The meeting was organised by Federated Farmers and Irrigation New Zealand, and the message delivered to the audience of mainly farmers was that irrigation was a "game changer".
One of the speakers, Rad McDowell, who runs an irrigated farm near Ashburton, told the meeting that while irrigation looked expensive, it also significantly increased returns.
"A key benefit we've found is in cutting out the dry years. It's the dry years that kill you and its being able to eliminate those.
"You don't make so much money in the wetter years but it's the guarantee of yield, guarantee of quality and guarantee of being able to perform," he said.
Another speaker, Hawke's Bay farmer Arthur Rowlands, said irrigation offered options for the future and security to get through dry years.
He said many farmers he spoke to in Central Hawke's Bay wanted to join the Ruataniwha scheme but there were some issues with water contracts that need to be sorted out.
"I think very few have signed up yet because there's still some technical issues to be worked out yet before we can actually sign the dotted line.
"I'm ready to sign but we have to sort those things out first," he said.
Green Party water spokesperson Catherine Delahunty told the crowd that while the meeting talked about how irrigation benefited farmers in Canterbury and Otago, those schemes were different to what was proposed in Hawke's Bay.

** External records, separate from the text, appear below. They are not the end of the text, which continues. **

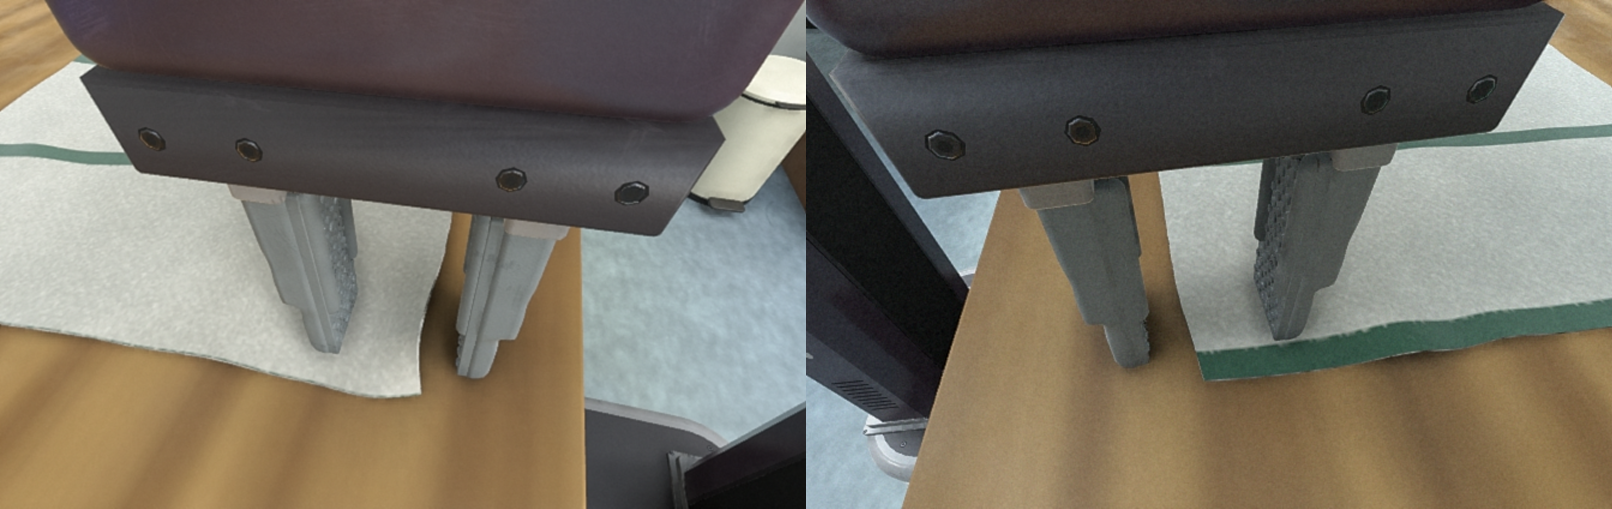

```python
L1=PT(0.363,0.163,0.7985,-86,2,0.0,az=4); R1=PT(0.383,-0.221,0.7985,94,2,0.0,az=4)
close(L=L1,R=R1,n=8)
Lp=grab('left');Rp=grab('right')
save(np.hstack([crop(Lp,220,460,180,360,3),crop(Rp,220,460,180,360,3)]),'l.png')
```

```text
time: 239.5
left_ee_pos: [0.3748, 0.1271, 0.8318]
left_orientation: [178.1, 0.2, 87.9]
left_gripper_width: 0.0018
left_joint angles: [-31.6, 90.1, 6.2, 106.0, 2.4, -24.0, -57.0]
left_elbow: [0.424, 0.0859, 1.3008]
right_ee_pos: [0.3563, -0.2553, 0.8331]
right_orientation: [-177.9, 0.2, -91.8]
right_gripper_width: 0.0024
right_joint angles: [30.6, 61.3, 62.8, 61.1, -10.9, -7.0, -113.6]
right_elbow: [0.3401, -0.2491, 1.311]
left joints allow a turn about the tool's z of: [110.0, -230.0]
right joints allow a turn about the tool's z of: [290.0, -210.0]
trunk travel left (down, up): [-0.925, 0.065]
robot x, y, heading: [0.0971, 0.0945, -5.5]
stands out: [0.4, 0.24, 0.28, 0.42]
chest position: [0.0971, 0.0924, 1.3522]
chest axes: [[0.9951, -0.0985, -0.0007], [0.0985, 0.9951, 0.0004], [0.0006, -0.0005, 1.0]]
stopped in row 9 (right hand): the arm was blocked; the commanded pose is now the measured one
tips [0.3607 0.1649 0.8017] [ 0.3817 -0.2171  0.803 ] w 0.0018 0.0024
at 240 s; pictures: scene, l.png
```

She said the South Island schemes were owned by farmers, but farmers would not have shares in the Ruataniwha Water scheme.

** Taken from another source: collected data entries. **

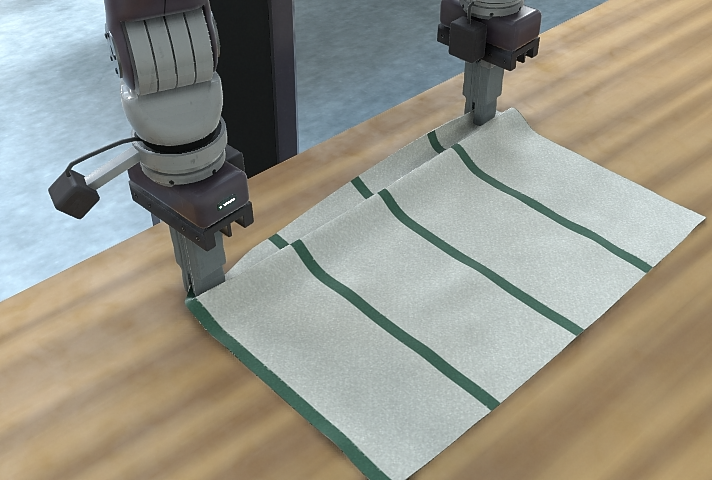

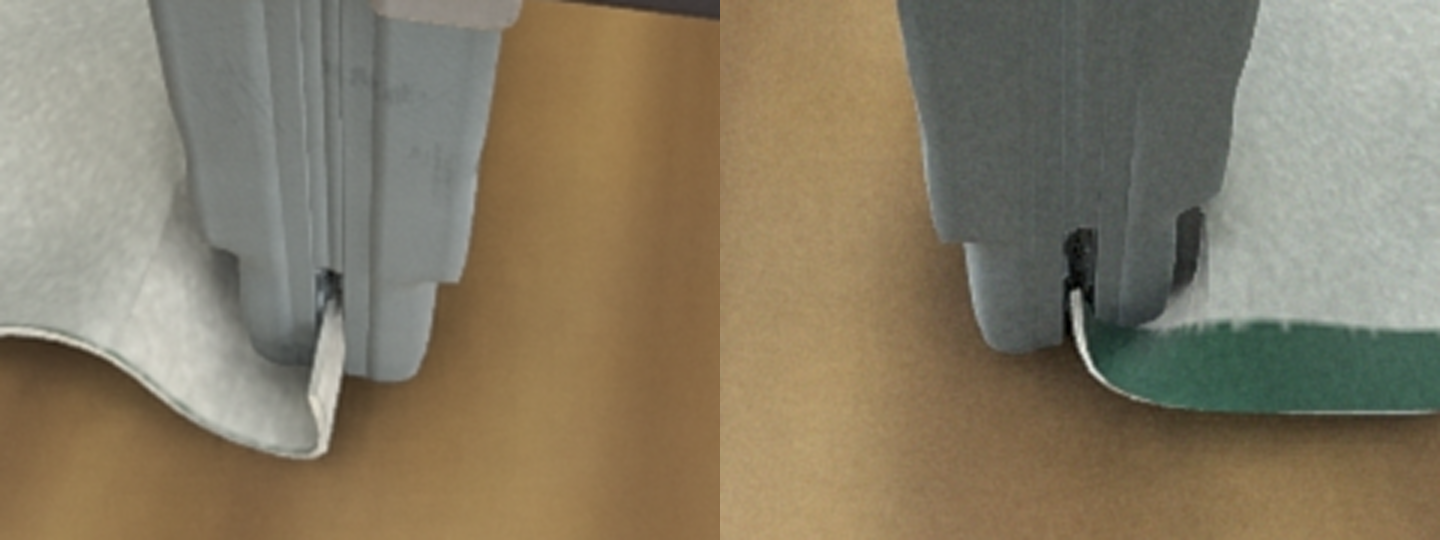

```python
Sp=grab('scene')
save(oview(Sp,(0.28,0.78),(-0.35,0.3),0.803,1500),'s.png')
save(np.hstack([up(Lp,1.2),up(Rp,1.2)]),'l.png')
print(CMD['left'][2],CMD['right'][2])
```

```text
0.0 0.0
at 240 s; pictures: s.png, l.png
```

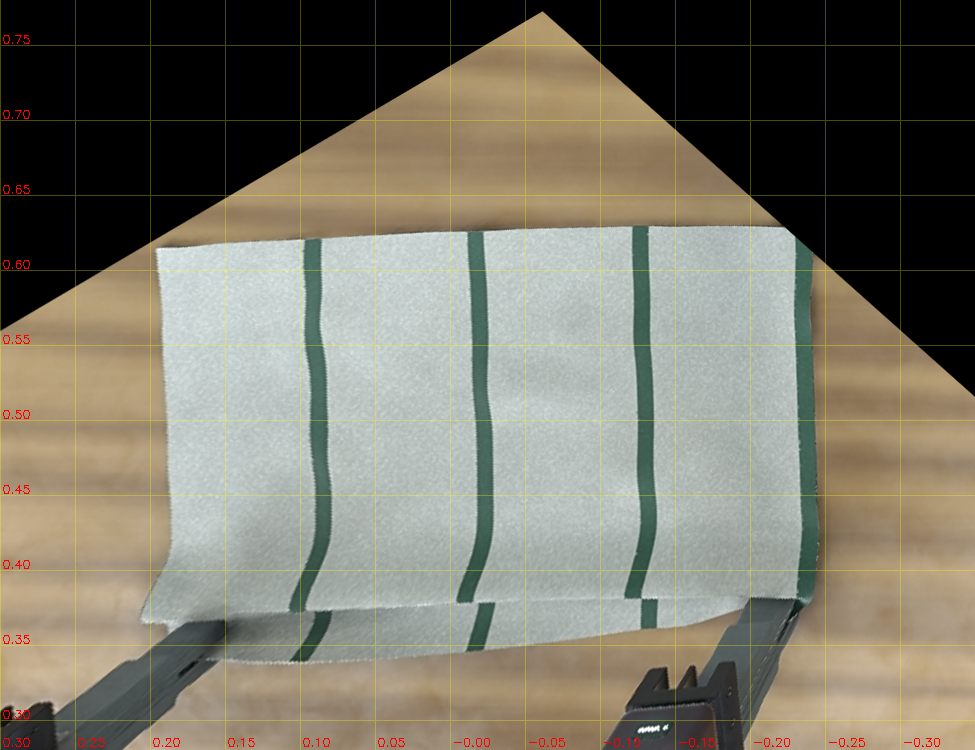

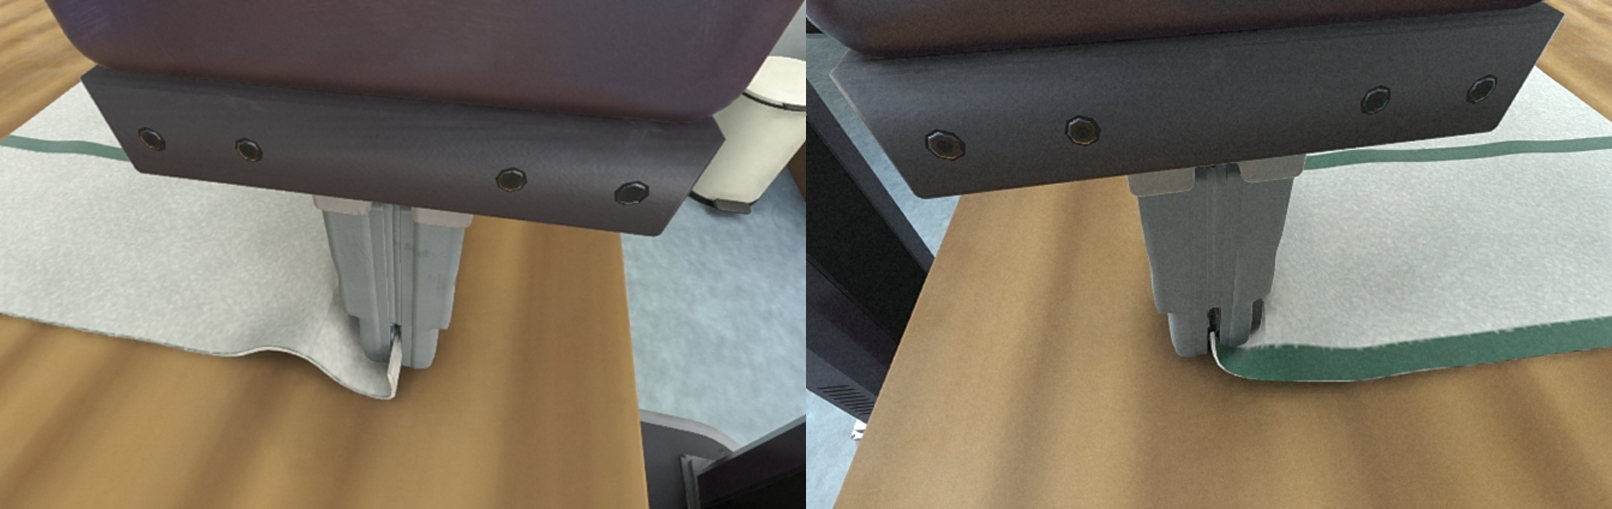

"So there weren't a lot of parallels between the farmers who spoke from the South Island tonight and what's proposed for this area," she said after the meeting."
Ms Delahunty said the meeting had no context, in that it did not mention environmental effects of intensive agriculture from water schemes on water bodies such as rivers.

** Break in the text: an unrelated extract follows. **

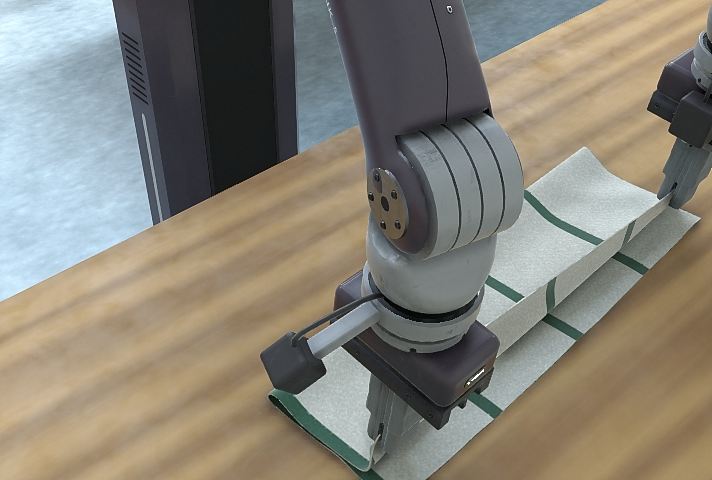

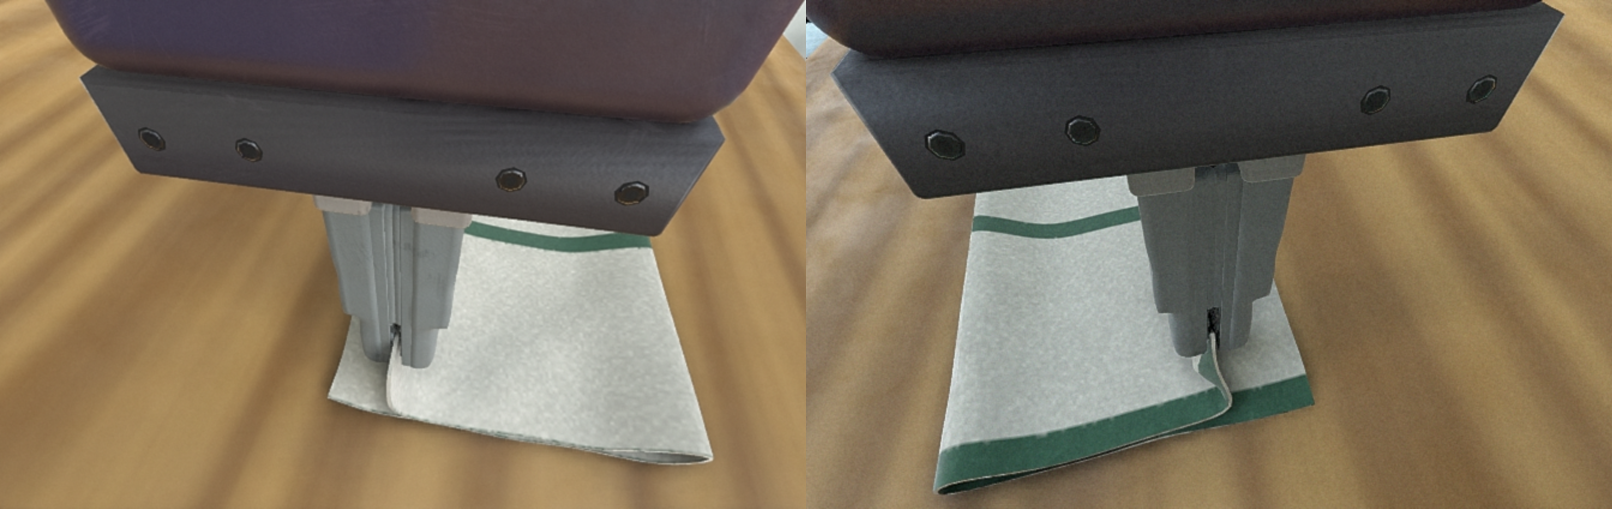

Fish and Game New Zealand Chief Executive Bryce Johnson said the meeting was clearly designed to sell the dam to farmers, but a more balanced public meeting was needed where a range of views could be expressed.
"There is competing economic evidence in different directions to this and that simply wasn't given an opportunity to be presented," he said.
Apart from not having enough farmers committed to buying water from the Scheme, the Ruataniwha Dam still did not have any major institutional investors after Trustpower and Ngai Tahu pulled out saying the rate of return was not high enough.
Resource consents for what would be New Zealand's biggest irrigation dam holding over 90 million tonnes of water had not been finalised and would be the subject of a High Court challenge later this month.